If you can form a movement though, of people all wanting to make these little changes… well, we might just change the course of our world.

So what is it with this party?

During the reading it was made clear that the party is very progressive and therefor often ridiculed. The name also is often reason for jokes and mockery. Those two points I would like to address.

Progressive often means a new voice. To me, this is not a strange thing. If you try to get something very simple done and it doesn’t work, you try something else. Being willing to look at the groundwork of what you’re doing, for the  ideals behind it, makes sense. I’m an idealistic voter, I’m not informed enough to have an opinion about all the topics in a program, so I want to vote for a general direction. An ideology if you will. At this point we have two choices, which are keeping on going in the direction we’re moving in now or radically change our orientation.

Most parties focus on economics, which never made sense to me. Economics has become a huge business in dealing with tangled, untouchable currencies. How can so many businesses deal in something that physically doesn’t exist? It makes no sense and it is bringing us nowhere, so why keep voting for them?. Dealing with issues as integration, foreign wars, taxes and all matters, but what is at the root of most problems we have? It usually is something with nature. That is something this party got right. This is that change we can all believe in, we need to believe in. Then there’s also the grassroots element.

The party is not just aiming at politics, it’s aiming at creating movement of people that are willing to change. It reminds me of the way Bernie Sanders describes his politics.
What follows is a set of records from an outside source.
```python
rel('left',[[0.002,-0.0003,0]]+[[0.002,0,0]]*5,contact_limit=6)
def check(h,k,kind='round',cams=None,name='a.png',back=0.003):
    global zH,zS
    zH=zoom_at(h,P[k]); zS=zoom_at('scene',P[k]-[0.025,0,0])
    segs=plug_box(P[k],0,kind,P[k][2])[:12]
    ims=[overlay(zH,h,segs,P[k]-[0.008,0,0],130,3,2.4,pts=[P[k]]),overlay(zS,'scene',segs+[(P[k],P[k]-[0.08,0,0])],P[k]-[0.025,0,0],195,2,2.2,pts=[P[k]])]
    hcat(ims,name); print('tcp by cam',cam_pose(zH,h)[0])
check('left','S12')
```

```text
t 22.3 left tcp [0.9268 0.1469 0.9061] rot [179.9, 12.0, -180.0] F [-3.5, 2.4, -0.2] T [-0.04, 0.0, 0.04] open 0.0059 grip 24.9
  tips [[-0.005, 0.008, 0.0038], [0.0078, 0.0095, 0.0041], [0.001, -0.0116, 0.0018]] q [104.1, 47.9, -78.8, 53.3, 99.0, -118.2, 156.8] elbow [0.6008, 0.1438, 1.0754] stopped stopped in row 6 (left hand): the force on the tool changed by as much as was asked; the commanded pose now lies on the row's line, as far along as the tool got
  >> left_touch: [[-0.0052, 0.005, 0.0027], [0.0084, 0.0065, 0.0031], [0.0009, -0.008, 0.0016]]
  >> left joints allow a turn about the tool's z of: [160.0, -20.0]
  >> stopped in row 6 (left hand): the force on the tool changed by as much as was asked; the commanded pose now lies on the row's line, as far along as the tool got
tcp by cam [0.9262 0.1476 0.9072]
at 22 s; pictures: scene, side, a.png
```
The movement already was there, but now there’s a catalyst and a flag to rally around.

Animals

If you didn’t care
What happened to me
And I didn’t care for you

We would zig-zag our way
Through the boredom and pain
Occasionally glancing up through the rain

Wondering which of the
Buggers to blame
And watching the pigs on the wing

– Pigs on the Wing, Pink Floyd

A party for animals is a funny thing, unless we really look at what we’re doing. We’re behaving pretty much like animals towards each other. The less we take care of each other, the more animalistic our behavior becomes. Animals are focusing on surviving, regardless of others. The way our economy is dealing with the world currently is like that. The way we start dealing with each other is more like that. The core values that the party underlines aren’t just relevant to animals but very much so for human beings as well. Compassion, durability, personal freedom and personal responsibility.
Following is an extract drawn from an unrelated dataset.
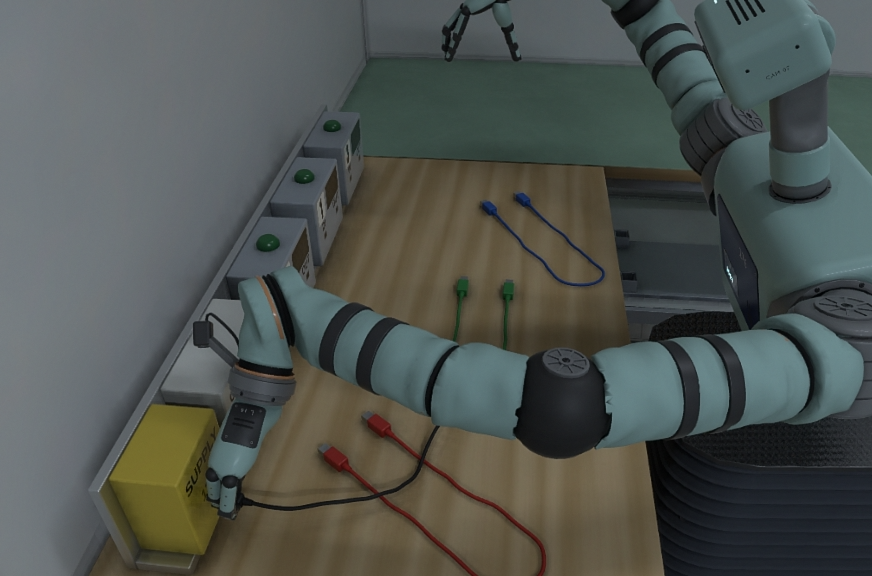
I picked some lyrics here, that might say a lot about many situations. In this song people read different meanings, but for me the opening lines say the most. If we stop caring for another, then what are we really? The way we treat animals says a lot about the way we treat another. The way we talk about refugees for example is no other than the way we talk about cattle. They’re a nameless, faceless entity in our perspective. We create herds all the time, from PVV-voters to foreign nationalities.

Time to change

More and more this is arising. The people around us in traffic, in the supermarket, they’re not fellow human beings but competitors who we must beat in our consumerist hunt. We’re out for maximum gain, more stuff, bigger possessions and we have no disregard for others. We treat each other more and more like animals. Especially those big companies and businesses have found a special mercilessness and disregard of human life, nature and the world. I’m not a vegetarian, but the way we deal with life on our planet shows no respect and most of all is not a way that can last. A party for the animals is therefore not just a party for those that walk on four paws, hooves or feet, but also particularly for those who walk on two…

So that’s why I was there on a cold, rainy Wednesday night. That’s why I feel very passionate about this new direction. So that’s why I believe in this alternative. That’s why I believe that this is a different option and the way to go. A voting alternative for the road to ruin we’re on, because we have no alternative earth.

 

Disclaimer: This is personal opinion, not party policy or necessarily viewpoints. It’s an attempt at describing a feeling, position and experience by myself. I am greatly interested in pursuing this further.